Ein Teil davon ist speziell als Sicherheit für XAUT vorgesehen, wobei über 16 Tonnen Gold vollständig getrennt aufbewahrt werden und für die physische Lieferung in Frage kommen. Der Rest gehört zu Tethers umfassenderen Reservepolitik.
Nach Angaben von CEO Paolo Ardoino ähnelt Tether im Hinblick auf Goldbesitz inzwischen einer Zentralbank. Die Goldreserven sind in ihrer Größe mit denen von Ländern wie Mexiko, Südafrika und Schweden vergleichbar, wie aus Daten des World Gold Council hervorgeht.

Mit dieser Strategie positioniert sich Tether gezielt als Akteur, der auf greifbare Reserven setzt, insbesondere in einer Zeit, in der das Vertrauen in Fiatwährungen abnimmt und Gold erneut als ultimative sichere Anlage gilt.
Eine völlig andere Strategie verfolgt Coinbase. Anstatt selbst Gold in der Bilanz zu führen, betont die Plattform die Möglichkeit, mit Edelmetallen über Futures-Kontrakte zu handeln.
CEO Brian Armstrong informierte die Nutzer diese Woche darüber, dass sie über Coinbase in Futures auf Gold, Silber, Kupfer und Platin handeln können. Diese Produkte bieten eine Preisexposition, jedoch ohne physische Lieferung.

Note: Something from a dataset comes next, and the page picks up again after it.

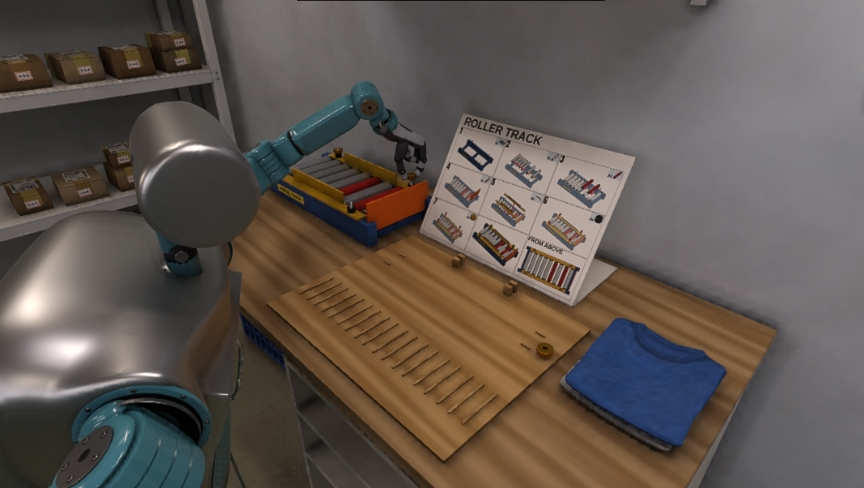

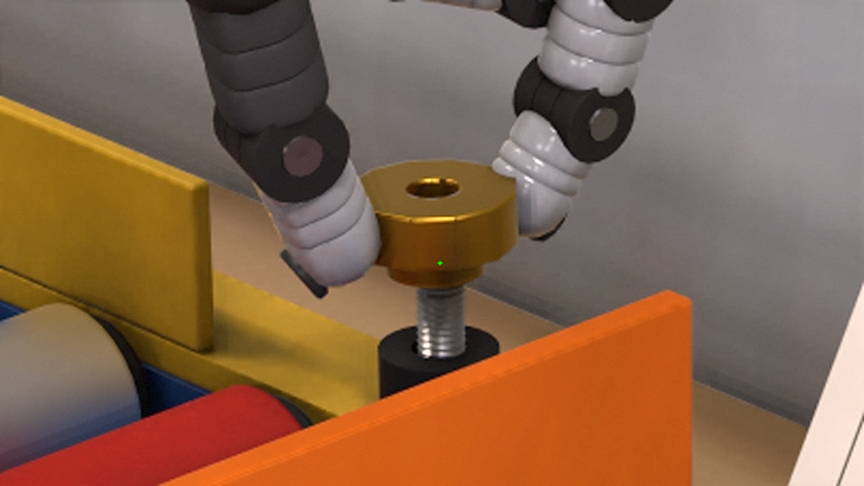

Unter Händlern führte diese Ankündigung zu gemischten Reaktionen. Die Werbung für Futures durch große Plattformen wird oft als Zeichen dafür gesehen, dass ein Markt reift oder sogar überhitzt. In früheren Zyklen galt dies regelmäßig als Warnung, dass ein Hochpunkt nahe sein könnte.
Auch andere große Börsen reagieren auf die Edelmetallrally. So führte Binance Anfang dieses Jahres bereits unbefristete Futures auf Gold und Silber ein, was die Spekulation weiter anheizt.

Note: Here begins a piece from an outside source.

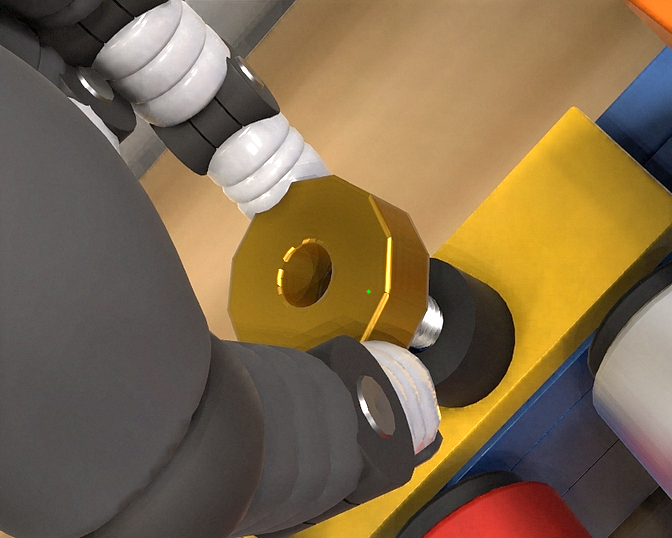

Während Gold innerhalb eines Jahres um fast 90 Prozent gestiegen ist, bleibt Bitcoin hinterher. Der Bitcoin-Kurs liegt etwa 13 Prozent niedriger als vor einem Jahr und stagniert um 90.000 Dollar. Diese Divergenz unterstreicht das aktuelle Marktsentiment: Anleger bevorzugen Sicherheit vor Wachstum.
Die Kombination aus einem schwächelnden Dollar, zunehmenden geopolitischen Spannungen und Zweifeln an der Geldpolitik spielt Gold in die Karten, belastet jedoch risikobehaftete Anlagen. Bitcoin wird in dieser Phase noch überwiegend als risikobehaftete Anlage angesehen und profitiert daher weniger vom aktuellen makroökonomischen Umfeld.

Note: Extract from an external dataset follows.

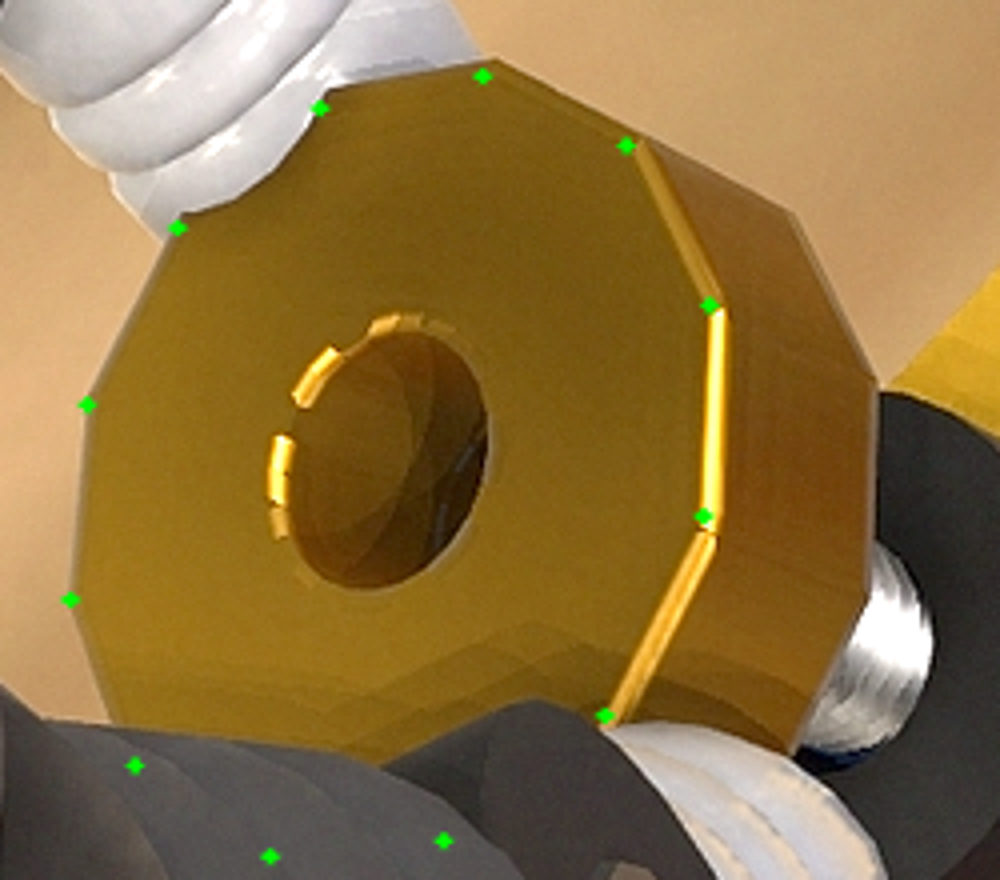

Dass sich gerade Stablecoin-Emittenten intensiv mit Gold beschäftigen, ist vielsagend. Während Tether auf physische Deckung und langfristige Positionierung setzt, fördert Coinbase vor allem Handelsaktivitäten und kurzfristige Exposition.
Für Bitcoin ist dies eine schwierige Phase. Solange Kapital und Aufmerksamkeit in Richtung Gold fließen, fehlt ein wichtiger Impuls für eine neue Aufwärtsbewegung. Gleichzeitig zeigt die Goldrally, wo die zugrunde liegende Unruhe liegt: schwindendes Vertrauen in Fiat, steigende Schulden und eine Suche nach Knappheit.
Ironischerweise sind dies genau die Bedingungen, unter denen Bitcoin langfristig an Relevanz gewinnt. Kurzfristig gewinnt jedoch klar das Gold, mit Tether als stillem, aber ernsthaftem Käufer im Hintergrund.